Insurance companies to pay for services at public health facilities
MONTEGO BAY, Jamaica (JIS) — Health Minister Horace Dalley says health insurance companies will be required to pay for services delivered to their clients at public health facilities.
He made the announcement at the signing of a Memorandum of Understanding (MoU) for the upgrading of the Alexandria Community Hospital in St Ann, held on the grounds of the facility on Friday.
Dalley said Government has been underwriting the entire cost of health care since 2007 when user fees were removed at hospitals and health centres.
However, he pointed out, it is the health insurance providers that have been benefitting most from the policy, saving millions of dollars in payouts, and not the users for which it was intended.

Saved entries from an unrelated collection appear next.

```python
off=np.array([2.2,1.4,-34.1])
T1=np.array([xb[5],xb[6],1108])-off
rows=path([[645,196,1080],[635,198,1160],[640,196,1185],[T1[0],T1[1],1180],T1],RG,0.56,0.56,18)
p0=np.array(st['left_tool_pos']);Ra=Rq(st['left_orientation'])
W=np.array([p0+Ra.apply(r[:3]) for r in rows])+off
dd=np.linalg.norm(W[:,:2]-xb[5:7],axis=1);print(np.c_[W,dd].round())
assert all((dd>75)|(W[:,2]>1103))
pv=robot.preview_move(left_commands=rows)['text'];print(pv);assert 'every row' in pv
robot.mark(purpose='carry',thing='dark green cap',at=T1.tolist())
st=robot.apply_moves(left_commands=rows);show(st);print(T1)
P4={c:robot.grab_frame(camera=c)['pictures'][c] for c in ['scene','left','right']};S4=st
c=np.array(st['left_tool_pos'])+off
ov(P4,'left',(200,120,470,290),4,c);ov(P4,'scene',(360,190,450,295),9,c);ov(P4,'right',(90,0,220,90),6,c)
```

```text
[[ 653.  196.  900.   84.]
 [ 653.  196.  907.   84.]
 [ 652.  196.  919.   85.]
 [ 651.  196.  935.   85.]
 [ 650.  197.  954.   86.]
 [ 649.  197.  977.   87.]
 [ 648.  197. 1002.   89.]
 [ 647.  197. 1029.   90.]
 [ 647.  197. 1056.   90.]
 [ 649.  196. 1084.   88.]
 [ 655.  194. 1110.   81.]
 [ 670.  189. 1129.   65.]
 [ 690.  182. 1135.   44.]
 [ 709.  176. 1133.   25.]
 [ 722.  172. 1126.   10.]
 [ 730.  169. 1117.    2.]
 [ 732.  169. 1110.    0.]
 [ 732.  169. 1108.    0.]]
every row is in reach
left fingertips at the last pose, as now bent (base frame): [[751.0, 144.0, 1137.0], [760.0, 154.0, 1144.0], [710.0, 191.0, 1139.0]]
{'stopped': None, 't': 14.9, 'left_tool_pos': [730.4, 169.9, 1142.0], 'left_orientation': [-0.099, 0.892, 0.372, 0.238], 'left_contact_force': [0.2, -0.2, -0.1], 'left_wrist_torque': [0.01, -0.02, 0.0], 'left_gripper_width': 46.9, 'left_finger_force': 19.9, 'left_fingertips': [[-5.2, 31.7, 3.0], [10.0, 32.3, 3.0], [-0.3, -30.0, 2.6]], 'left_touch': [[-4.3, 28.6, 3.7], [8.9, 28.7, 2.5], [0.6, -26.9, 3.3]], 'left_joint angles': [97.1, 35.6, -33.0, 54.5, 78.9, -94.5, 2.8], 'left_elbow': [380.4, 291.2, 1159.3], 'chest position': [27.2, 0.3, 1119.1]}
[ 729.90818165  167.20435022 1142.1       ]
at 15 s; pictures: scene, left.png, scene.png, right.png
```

“We are subsidising the (health) insurance companies; well that (has to stop). When you come to the (public) health facility, you are going to be asked, ‘do you have a health card.’ If you have health insurance… the health insurance company will have to pay their portion. Not from your pocket, we are not going to take your portion, we are going to take the insurance company portion to help the facility,” he explained.
“I am sure that no Jamaican will be against that…if Jamaicans know that they can get good service …they will pay …for the service…but we are going to start first with the insurance companies, the health minister said.
The MoU, which was signed with the Mind Body and Soul (MBS) Health Ministry and the Patel Foundation for Global Initiatives, is for the phase one upgrading of the Alexandria Hospital, which will include the establishment of state-of-the-art dental and pharmacy facilities at a cost of some US$250,000.